With respect to experimental design, we developed methods for identifying interventions that are optimal in different ways, including: with respect to the amount of information they carry about the underlying causal graph (e.g. the gene regulatory network), as well as with respect to moving the distribution from any given state to a desired state via interventions.
With respect to predicting the effect of untested interventions from a set of tested interventions, we viewed this causal transportability problem as a tensor completion problem and developed novel algorithms based on infinitely wide neural networks that are fast, flexible and effective for the problem of causal transportability. We also benchmarked these algorithms on the problem of virtual drug screening.
Throughout the project, the principal investigator (PI) has actively engaged in activities related to education and research by building a diverse research group attracting talents from underrepresented groups and women, and training these graduate students, undergraduate students, and postdoctoral fellows at the intersection of statistics, machine learning, and the biomedical sciences. The training spanned theory, method development, and applications to important biological and medical problems.
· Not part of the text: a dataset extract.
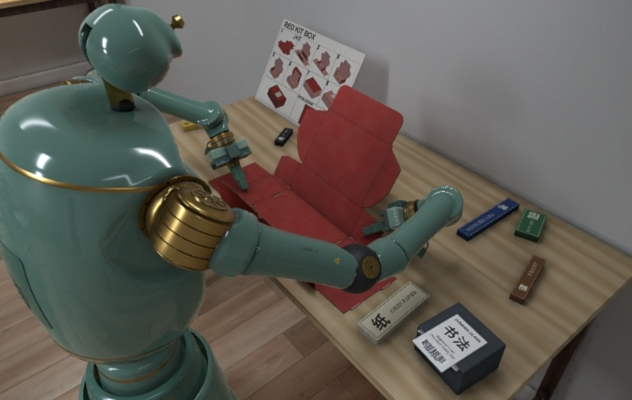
To help build the research area and community at large, the PI initiated and organized various conferences, including introducing a new machine learning conference focused solely on causal inference "Causal Learning and Reasoning (CLeaR)" as well as co-organizing the semester-long program on causality at the Simons Institute at UC Berkeley.
The research resulting from this project has been widely disseminated: Several open-source software packages have been developed; in particular, all causal inference algorithms resulting from this project are implemented and freely available in the group's causaldag python library which can be found in the group's github repository (https://github.com/uhlerlab). In addition, the PI disseminated the research results through keynote presentations at various conferences, conference presentations by the involved PhD students, as well as many publications, which were made freely available already pre-publication on the arXiv or bioRxiv preprint repositories to enable accelerated scientific discovery. Finally, material developed as part of this project has been integrated into two courses that the PI teaches at MIT.